There’s a weariness that comes with covering violent crime, fraud, and human trafficking. There’s a sense of futility. You keep covering the same story, over and over – only the characters change. The narrative remains the same. In recent years, I’ve moved away from crime reporting and covering the yakuza. Bitcoin, politics, social issues, corruption, financial news. There’s a whole other world of things to report on–and just as important to know as well.
These days I’m in a good place mentally and physically. I am, if not happy, quite content with where I am and what I’m doing. But sometimes when I wake up, especially after having a disorienting flashback, I find myself strangely detached from life itself. I can only explain it by borrowing the words of Qoheleth, in the Book of Ecclesiastes:
What has been is still happening now
What has been will be again and be as it is
just as it was
There is nothing new under the (Iand of the rising) sun.
Wow, Jake, that doesn’t sound like much fun. I have occasionally experienced dreams that were vivid enough that I actually felt a physical sensation to go with something in the dream, but for the most part my memories stay clearly memories and many have faded so that experiences that seemed unforgettable at the time seem hazy now. I believe it was the earthquake in Fukushima that introduced me to you and your work and I’ve admired the way you’ve tried to be an advocate and defender of people in Japan with little voice or power of their own. I’m sorry for the toll it’s taken on you and I hope you will continue to find peace and healing.
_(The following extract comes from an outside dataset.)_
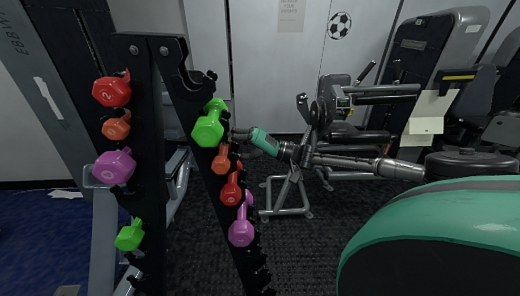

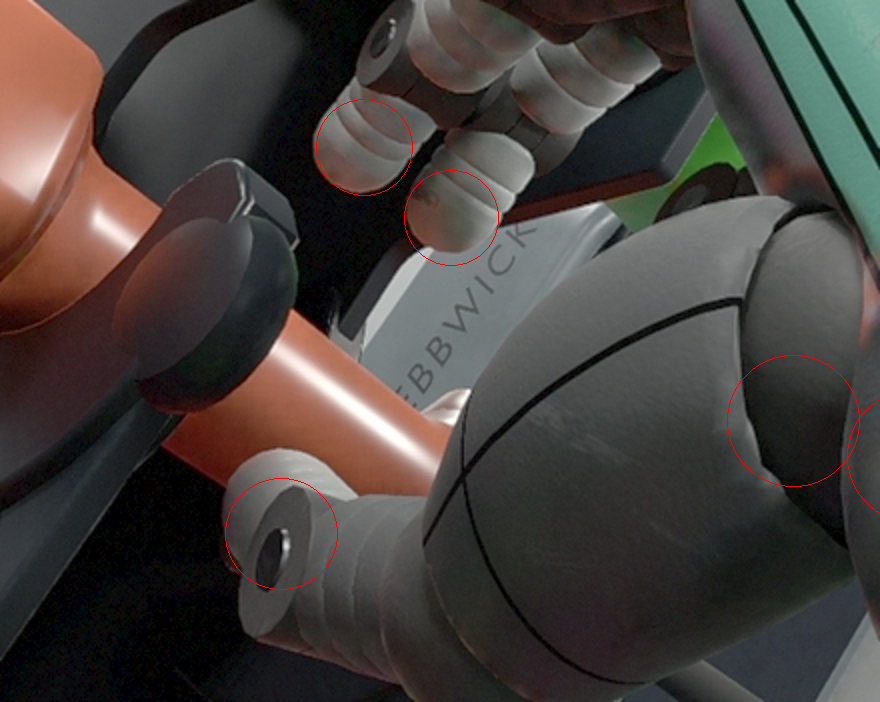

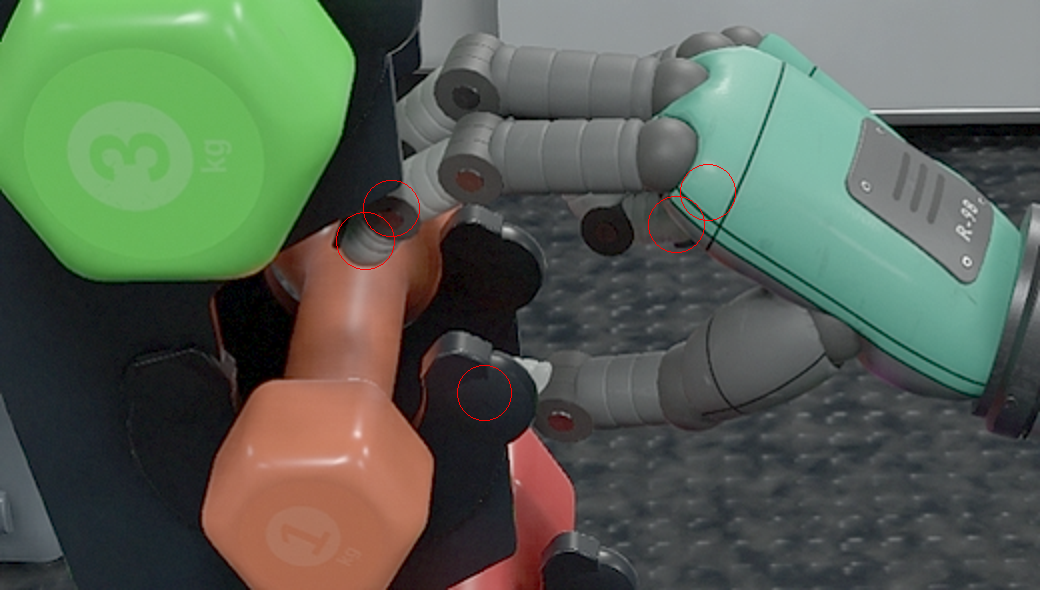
Thank you for the kind words. I wish that I could make some memories fade out but there are always things beyond our control. I guess there is the stoic freedom in how to react to those things and that’s helpful.
Hi Jake,
Another amazing post – thank you so much!
I came across your site by accident many months ago and fell into the rabbit hole so I also blame you for all my procrastination 🙂 But that is more an issue for my therapist.
I’ve read a lot of you writings re Yakuza.
I was interested in the Yakuza in USA. Are they more violent in the states than Japan (to fit in with competing crime groups)? Do they have to kick back to bosses in Japan? That sort of stuff.
Know you’re super busy but any feedback would be great – thanks!
Archie, thank you very much. Most of the answers to your questions can be found in the yakuza resources link.